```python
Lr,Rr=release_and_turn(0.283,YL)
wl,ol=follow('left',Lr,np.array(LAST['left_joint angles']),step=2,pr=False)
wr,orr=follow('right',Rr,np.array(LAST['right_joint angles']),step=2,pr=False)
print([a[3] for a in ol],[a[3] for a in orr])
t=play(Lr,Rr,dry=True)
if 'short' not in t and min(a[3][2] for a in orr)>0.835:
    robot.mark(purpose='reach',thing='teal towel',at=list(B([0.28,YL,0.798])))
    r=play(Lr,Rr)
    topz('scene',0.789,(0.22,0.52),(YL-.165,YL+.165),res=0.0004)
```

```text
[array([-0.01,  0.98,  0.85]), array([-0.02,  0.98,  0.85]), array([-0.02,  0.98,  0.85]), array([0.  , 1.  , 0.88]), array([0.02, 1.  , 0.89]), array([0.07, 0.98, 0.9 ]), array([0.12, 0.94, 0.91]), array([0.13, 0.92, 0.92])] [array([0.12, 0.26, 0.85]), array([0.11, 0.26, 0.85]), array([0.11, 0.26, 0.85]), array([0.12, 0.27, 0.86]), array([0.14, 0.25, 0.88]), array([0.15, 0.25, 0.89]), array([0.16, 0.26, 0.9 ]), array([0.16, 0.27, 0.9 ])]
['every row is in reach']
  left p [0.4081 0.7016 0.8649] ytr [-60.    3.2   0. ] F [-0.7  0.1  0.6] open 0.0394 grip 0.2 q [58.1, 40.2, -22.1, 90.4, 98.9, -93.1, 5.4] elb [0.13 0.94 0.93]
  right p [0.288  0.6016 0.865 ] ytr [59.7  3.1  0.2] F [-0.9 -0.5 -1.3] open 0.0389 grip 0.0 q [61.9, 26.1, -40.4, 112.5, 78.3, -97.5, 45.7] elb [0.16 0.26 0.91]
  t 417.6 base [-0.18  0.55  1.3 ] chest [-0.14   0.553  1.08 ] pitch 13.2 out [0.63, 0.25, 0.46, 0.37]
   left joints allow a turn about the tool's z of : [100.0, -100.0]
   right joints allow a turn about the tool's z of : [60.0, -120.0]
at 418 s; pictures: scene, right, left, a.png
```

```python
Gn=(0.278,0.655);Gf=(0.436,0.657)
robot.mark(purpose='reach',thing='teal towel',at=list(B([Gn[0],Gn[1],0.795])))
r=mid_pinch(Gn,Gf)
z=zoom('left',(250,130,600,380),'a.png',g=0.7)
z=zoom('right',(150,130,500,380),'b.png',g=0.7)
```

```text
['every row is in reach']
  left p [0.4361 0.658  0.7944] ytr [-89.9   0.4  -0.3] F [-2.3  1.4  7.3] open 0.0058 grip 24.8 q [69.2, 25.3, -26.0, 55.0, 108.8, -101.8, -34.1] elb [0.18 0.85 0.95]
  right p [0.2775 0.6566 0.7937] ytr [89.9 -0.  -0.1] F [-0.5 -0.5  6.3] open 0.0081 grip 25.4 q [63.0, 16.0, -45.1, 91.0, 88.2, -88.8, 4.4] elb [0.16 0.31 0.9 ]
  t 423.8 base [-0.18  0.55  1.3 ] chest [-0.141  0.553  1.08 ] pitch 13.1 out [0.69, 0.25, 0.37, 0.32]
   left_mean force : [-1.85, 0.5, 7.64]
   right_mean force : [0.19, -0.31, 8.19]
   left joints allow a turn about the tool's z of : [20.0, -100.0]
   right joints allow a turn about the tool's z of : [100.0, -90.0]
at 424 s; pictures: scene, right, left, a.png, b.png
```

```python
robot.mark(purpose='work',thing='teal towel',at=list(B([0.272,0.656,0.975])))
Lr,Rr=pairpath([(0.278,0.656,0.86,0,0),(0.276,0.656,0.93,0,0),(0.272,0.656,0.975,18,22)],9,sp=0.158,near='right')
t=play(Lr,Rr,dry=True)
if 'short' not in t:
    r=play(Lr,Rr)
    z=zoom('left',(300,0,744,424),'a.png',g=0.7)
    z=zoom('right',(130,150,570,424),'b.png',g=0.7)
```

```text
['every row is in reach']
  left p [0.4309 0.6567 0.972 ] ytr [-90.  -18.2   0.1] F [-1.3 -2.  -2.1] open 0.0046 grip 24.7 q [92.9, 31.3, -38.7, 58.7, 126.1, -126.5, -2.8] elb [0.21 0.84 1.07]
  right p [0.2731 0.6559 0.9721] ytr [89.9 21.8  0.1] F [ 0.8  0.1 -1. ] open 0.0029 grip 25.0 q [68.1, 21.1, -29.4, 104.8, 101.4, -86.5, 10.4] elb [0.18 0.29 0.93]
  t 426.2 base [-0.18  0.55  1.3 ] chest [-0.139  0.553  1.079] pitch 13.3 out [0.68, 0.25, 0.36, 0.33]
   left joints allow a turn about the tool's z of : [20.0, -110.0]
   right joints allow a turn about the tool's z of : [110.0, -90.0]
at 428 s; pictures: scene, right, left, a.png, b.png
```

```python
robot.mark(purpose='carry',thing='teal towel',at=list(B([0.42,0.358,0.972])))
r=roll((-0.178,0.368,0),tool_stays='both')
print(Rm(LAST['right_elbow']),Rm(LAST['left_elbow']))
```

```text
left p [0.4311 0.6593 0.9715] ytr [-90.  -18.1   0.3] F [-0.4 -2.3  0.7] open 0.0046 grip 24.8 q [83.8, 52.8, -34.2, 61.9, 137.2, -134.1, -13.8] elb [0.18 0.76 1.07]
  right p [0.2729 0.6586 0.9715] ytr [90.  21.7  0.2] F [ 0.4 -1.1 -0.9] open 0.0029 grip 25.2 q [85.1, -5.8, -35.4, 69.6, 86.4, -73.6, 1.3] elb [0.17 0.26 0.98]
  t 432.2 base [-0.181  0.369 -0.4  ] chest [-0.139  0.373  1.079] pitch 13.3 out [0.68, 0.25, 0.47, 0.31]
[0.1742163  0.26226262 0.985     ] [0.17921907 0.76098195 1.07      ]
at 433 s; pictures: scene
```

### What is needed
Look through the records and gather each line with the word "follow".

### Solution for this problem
wl,ol=follow('left',Lr,np.array(LAST['left_joint angles']),step=2,pr=False)
wr,orr=follow('right',Rr,np.array(LAST['right_joint angles']),step=2,pr=False)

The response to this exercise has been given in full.